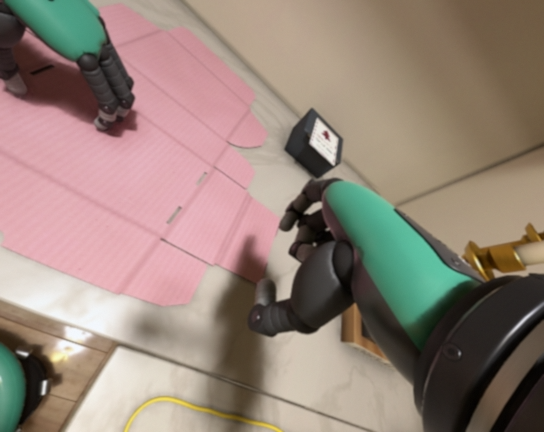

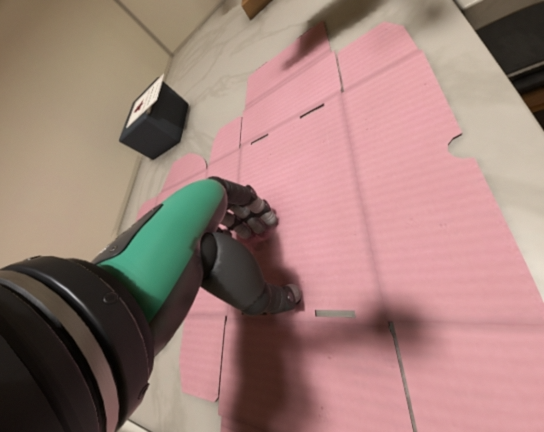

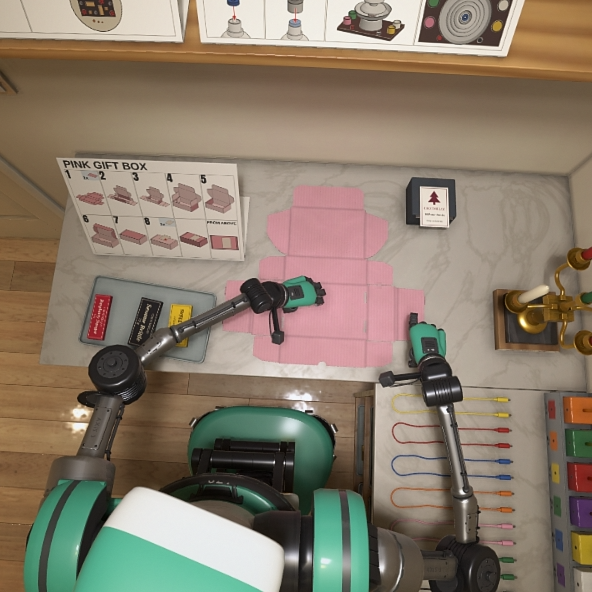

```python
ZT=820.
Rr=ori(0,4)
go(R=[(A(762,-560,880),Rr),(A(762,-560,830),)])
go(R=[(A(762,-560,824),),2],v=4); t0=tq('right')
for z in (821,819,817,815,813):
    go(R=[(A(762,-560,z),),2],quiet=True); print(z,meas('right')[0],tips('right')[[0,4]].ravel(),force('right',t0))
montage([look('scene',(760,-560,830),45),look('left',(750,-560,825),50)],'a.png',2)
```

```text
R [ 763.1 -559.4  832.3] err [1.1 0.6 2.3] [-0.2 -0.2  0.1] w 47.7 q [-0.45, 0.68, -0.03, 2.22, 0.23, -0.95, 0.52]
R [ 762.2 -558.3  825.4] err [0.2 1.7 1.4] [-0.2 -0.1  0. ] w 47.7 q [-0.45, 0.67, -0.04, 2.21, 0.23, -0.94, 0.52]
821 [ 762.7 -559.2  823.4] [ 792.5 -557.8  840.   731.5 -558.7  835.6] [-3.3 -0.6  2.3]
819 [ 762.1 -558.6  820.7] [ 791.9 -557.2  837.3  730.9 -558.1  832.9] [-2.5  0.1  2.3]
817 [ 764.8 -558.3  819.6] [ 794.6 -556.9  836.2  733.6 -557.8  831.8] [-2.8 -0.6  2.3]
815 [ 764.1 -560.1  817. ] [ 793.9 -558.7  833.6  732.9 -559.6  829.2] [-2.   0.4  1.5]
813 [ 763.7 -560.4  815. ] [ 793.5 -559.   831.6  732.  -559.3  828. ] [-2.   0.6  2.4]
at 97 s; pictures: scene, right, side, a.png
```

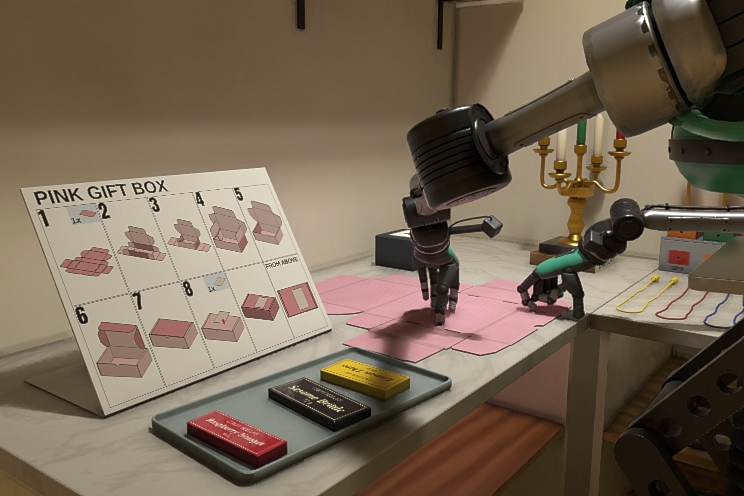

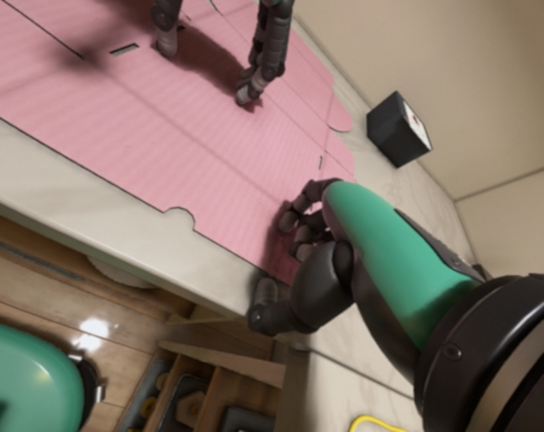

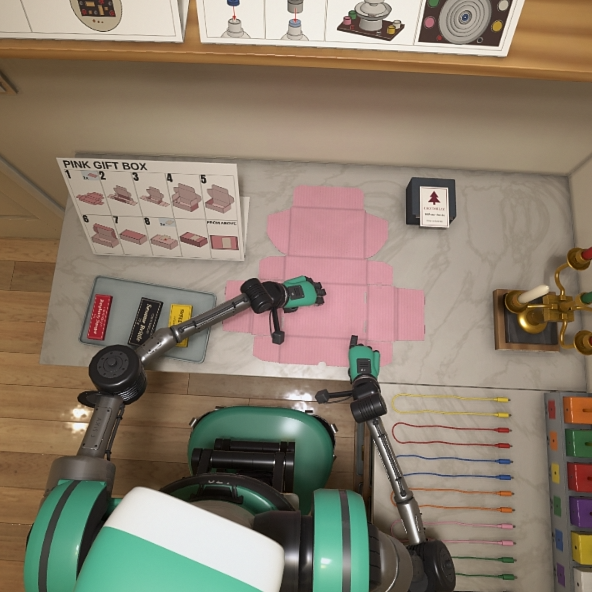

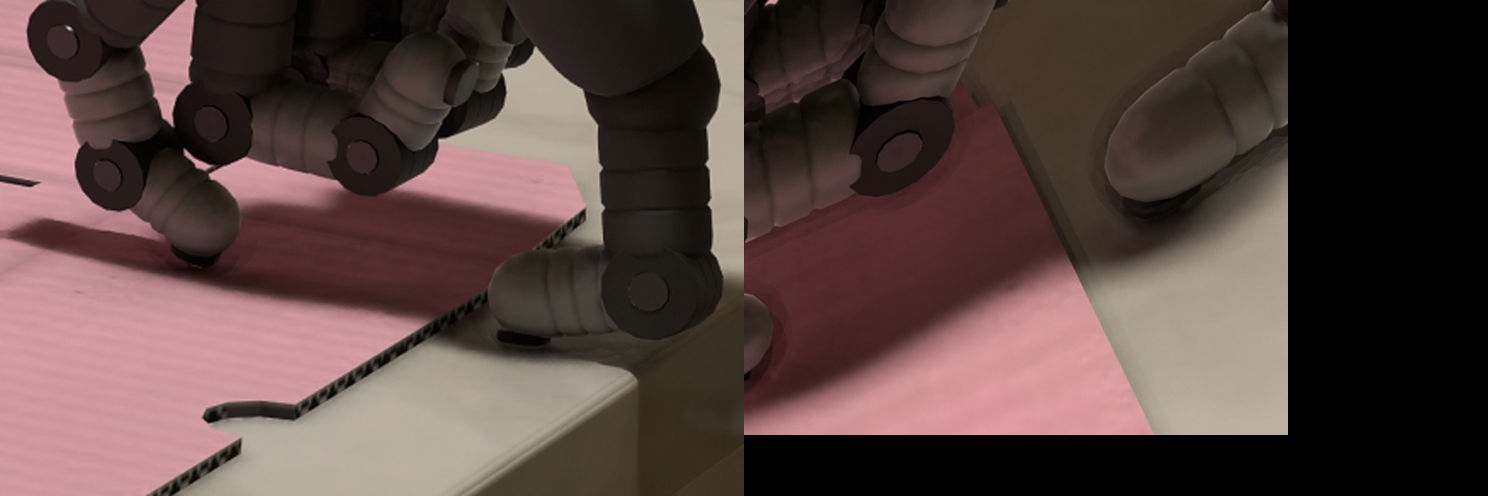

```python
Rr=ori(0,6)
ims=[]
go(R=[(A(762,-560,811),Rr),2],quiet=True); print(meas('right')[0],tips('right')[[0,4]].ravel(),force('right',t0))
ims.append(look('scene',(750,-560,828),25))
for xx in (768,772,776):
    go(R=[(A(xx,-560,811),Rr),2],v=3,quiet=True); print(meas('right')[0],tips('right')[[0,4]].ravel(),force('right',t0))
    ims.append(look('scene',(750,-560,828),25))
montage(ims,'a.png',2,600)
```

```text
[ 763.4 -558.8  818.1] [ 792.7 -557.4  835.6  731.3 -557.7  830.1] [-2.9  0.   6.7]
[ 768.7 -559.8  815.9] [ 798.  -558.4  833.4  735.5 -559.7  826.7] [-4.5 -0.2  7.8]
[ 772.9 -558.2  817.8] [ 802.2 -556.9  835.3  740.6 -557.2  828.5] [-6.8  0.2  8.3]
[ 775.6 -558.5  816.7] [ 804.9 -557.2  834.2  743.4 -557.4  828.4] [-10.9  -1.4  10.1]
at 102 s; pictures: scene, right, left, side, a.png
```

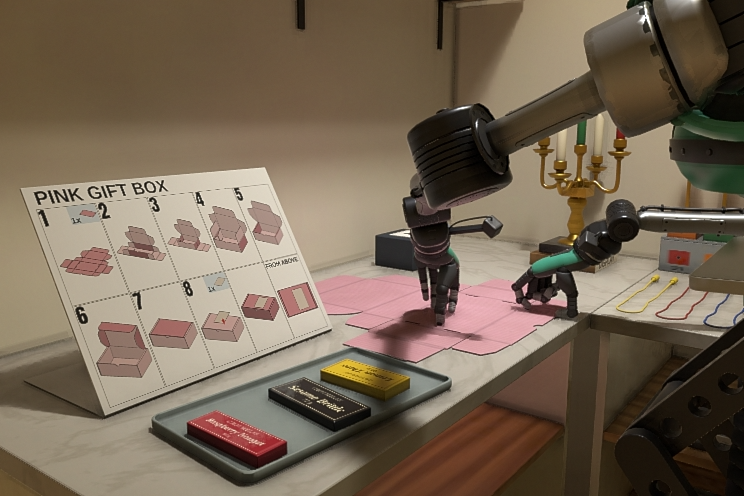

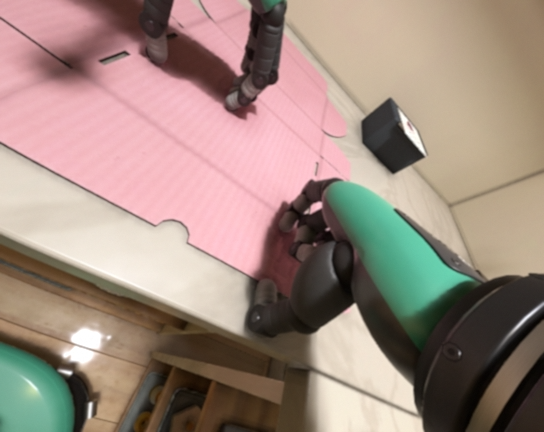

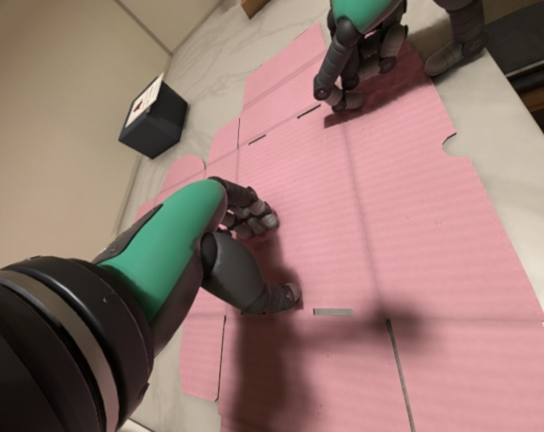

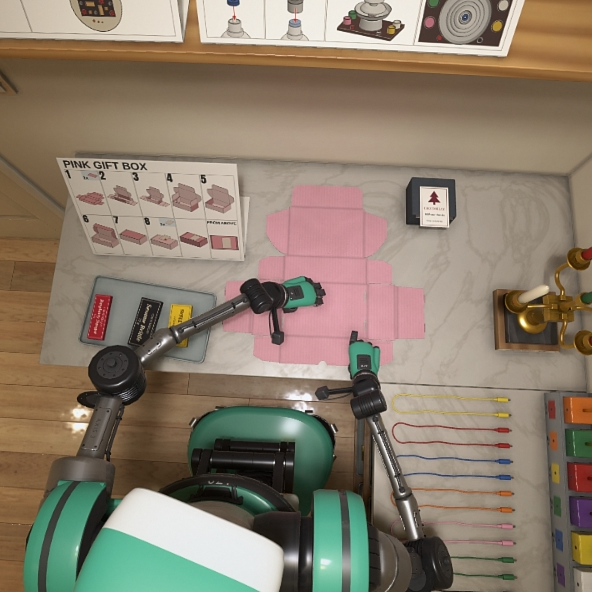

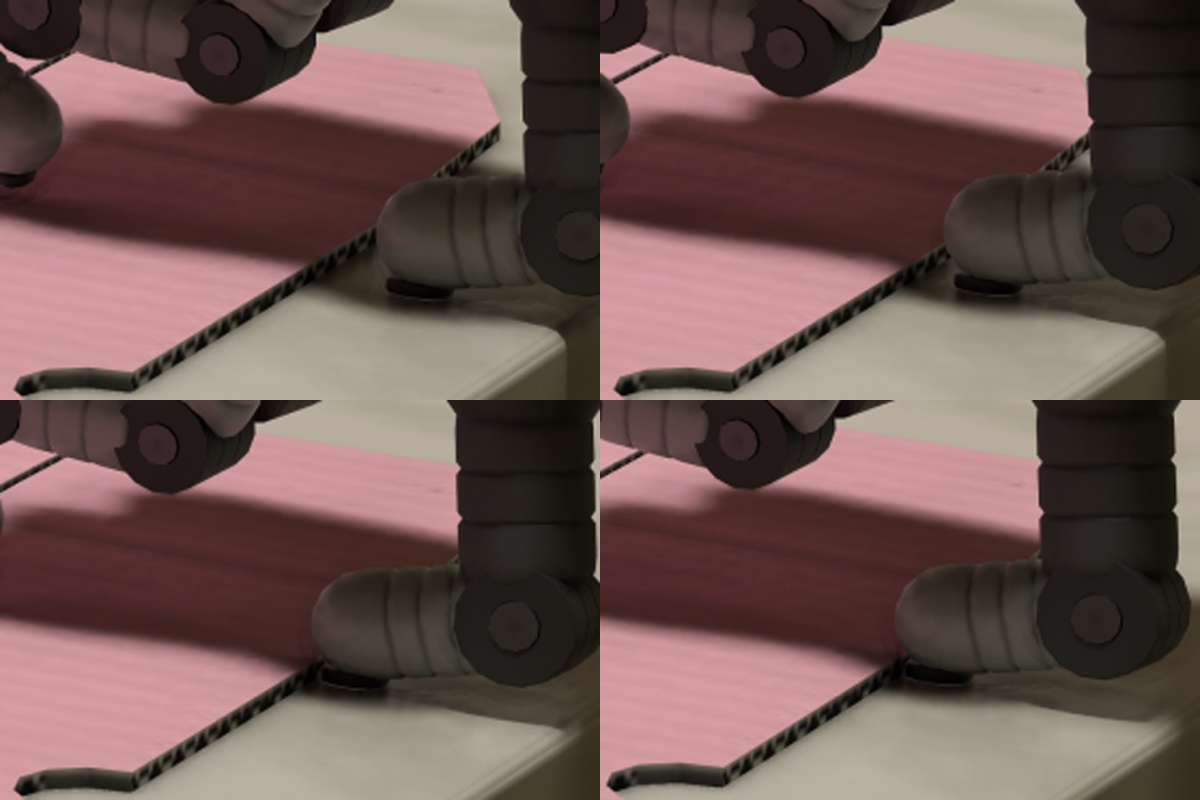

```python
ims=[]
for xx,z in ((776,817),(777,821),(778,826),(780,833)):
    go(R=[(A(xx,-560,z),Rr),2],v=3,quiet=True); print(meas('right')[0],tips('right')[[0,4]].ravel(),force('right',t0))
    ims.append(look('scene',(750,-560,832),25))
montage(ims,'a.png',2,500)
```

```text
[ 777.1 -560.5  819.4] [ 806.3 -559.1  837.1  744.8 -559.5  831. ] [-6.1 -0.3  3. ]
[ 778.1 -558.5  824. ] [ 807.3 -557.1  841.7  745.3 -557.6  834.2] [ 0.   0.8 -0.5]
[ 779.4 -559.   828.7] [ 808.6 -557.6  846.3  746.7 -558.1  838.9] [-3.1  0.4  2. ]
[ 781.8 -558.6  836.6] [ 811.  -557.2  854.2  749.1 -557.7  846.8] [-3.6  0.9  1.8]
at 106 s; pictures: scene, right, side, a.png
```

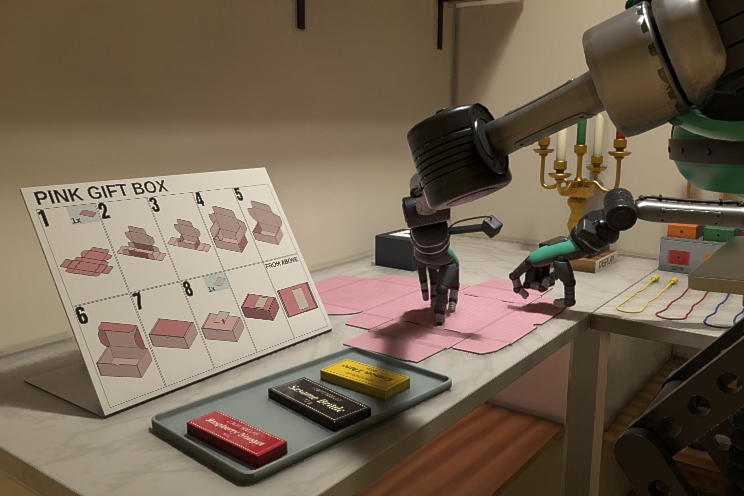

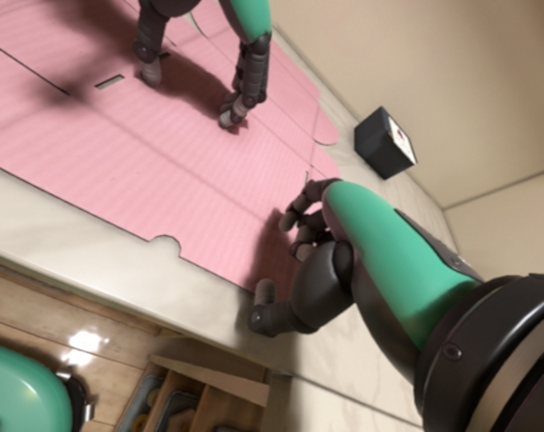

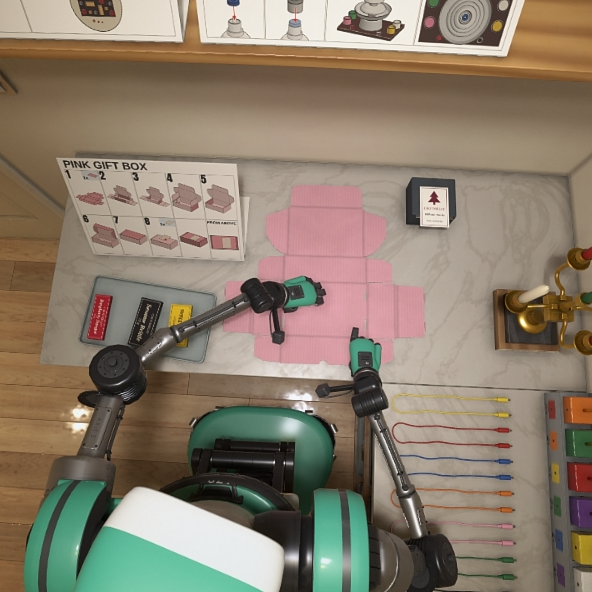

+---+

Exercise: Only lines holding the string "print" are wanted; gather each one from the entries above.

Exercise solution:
    go(R=[(A(762,-560,z),),2],quiet=True); print(z,meas('right')[0],tips('right')[[0,4]].ravel(),force('right',t0))
go(R=[(A(762,-560,811),Rr),2],quiet=True); print(meas('right')[0],tips('right')[[0,4]].ravel(),force('right',t0))
    go(R=[(A(xx,-560,811),Rr),2],v=3,quiet=True); print(meas('right')[0],tips('right')[[0,4]].ravel(),force('right',t0))
    go(R=[(A(xx,-560,z),Rr),2],v=3,quiet=True); print(meas('right')[0],tips('right')[[0,4]].ravel(),force('right',t0))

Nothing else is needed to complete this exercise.